On 11/14/18 1:22 PM, Alex O'Ree wrote:
> Greetings. I'm looking for some kind of migration guide and for
things
> to watch out for when migration an application to derby.
>
> Since i haven't found one yet, i decide to write down and share
some
> of my notes on the things I've ran into so far:
>
> DDL - From postgres, there's lots of differences.
> - Postgres 'text' becomes 'long varchar'
Sounds like LONG VARCHAR wasn't long enough for you and you needed
CLOB
instead.
> - Can't insert from 'text literal' into a blob without some
quick code
> and a function to convert it
BLOB sounds like an odd analog for TEXT. Do you mean CLOB?

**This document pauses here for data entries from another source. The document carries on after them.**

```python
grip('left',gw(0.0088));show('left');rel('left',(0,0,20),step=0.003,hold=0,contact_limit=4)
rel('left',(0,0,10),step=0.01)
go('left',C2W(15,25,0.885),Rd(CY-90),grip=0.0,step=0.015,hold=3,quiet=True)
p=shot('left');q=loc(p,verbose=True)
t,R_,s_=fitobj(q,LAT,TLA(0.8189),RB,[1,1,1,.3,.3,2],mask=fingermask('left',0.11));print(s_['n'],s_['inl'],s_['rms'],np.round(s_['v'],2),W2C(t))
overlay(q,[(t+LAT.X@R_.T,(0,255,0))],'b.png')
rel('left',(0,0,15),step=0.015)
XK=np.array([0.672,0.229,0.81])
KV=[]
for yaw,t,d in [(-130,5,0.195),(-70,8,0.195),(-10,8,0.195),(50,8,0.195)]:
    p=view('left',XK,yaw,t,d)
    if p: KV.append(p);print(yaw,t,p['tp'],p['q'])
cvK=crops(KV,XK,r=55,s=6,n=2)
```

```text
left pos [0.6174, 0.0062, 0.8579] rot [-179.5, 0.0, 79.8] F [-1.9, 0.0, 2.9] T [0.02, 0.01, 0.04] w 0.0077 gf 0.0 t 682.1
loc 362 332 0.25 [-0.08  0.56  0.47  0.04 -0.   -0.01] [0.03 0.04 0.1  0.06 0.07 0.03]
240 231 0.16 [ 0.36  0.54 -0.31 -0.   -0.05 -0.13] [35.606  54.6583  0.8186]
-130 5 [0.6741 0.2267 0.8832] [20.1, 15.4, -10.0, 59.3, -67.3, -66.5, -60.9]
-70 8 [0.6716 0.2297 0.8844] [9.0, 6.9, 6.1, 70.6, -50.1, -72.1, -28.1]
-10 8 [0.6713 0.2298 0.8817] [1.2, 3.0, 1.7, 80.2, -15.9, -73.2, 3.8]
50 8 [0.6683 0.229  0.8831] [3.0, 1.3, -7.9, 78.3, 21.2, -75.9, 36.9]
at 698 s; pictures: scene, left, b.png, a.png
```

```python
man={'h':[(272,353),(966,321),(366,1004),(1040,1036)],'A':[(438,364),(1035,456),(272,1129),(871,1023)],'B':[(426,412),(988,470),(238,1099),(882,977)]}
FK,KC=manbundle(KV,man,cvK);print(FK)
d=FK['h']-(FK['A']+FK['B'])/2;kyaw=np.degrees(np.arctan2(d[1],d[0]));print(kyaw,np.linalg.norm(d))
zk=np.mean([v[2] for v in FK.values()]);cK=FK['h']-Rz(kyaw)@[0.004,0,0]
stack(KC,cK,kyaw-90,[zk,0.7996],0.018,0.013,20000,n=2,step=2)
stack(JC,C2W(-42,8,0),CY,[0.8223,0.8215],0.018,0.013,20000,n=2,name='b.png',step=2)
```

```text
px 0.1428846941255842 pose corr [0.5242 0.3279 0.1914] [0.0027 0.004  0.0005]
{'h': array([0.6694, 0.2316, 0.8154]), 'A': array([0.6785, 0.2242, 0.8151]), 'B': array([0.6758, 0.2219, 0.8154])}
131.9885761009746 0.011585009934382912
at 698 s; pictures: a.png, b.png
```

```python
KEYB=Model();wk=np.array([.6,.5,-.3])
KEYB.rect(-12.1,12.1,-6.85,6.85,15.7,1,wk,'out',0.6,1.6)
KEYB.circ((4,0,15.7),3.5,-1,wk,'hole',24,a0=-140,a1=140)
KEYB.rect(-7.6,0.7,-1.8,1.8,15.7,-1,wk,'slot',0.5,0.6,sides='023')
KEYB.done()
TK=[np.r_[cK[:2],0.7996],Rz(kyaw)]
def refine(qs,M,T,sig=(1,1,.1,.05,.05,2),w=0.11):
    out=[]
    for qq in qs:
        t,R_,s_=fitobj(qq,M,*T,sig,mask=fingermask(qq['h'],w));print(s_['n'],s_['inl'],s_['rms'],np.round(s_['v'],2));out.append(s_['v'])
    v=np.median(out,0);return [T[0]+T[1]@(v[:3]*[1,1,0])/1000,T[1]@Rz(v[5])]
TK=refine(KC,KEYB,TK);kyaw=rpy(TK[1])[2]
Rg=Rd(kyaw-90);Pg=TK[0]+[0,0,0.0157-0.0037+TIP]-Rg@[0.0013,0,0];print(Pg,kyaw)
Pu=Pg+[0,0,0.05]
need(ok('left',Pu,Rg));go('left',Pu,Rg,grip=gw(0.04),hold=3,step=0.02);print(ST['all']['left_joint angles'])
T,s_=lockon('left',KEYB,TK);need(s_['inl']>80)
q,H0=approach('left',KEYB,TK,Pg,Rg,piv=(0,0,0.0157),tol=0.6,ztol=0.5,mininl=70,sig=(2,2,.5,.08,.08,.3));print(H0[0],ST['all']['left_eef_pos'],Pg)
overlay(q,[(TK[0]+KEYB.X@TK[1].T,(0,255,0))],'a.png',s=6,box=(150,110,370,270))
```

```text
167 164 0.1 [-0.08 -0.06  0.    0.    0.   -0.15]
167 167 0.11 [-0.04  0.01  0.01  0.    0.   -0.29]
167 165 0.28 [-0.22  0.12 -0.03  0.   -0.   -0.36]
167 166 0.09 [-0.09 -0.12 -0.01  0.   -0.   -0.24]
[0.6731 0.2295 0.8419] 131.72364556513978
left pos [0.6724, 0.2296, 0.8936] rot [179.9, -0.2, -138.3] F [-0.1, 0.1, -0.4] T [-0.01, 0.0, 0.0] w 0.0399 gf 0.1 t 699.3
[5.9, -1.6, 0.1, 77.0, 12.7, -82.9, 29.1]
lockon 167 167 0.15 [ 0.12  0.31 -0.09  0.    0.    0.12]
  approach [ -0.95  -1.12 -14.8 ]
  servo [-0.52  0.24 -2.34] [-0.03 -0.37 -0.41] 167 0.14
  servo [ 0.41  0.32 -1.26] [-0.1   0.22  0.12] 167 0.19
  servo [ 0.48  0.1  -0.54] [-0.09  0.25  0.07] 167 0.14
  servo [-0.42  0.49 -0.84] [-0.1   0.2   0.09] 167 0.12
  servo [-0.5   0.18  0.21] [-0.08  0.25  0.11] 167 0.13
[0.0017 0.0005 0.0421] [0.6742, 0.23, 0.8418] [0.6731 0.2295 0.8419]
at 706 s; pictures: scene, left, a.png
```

> - Postgres gives you the option to select the index type, derby
does
> not appear to. have this function. Not really sure what kind of
index
> it is either. btree?
All Derby indexes are btrees. They can be unique or non-unique.
>
> JDBC clients
> - limit and offset has a bit of a strange syntax. most rdbs will
> access just the literal limit 10 offset 1 syntax. Derby appears to
> need to wrap this in { }, so select * from table { limit 10
offset 10}
Derby supports the SQL Standard OFFSET and FETCH clauses. See
http://db.apache.org/derby/docs/10.14/ref/rrefsqljoffsetfetch.html
> - from a JDBC client, don't include semicolons in your sql code.
Again, Derby supports SQL Standard syntax. The semicolons are not
part
of the Standard grammar, although they are used by command line
interpreters (like Derby own ij CLI) to mark the end of statements. I
agree that rototilling your code to remove non-Standard semicolons
sounds like a drag.
>
> For the last two, is this "normal"? I have a large code base and
> refactoring it would be painful. I'm thinking it may be easier
to hack
> up the jdbc driver to "fix" the sql statements on the fly. Any
> thoughts on this? maybe there is some kind of configuration
setting to
> make this easier?
The place to hack this would be in the parsing layer, below the
embedded
JDBC layer. You might also want to take a look at the code for the ij
tool, which has to deal with semicolons.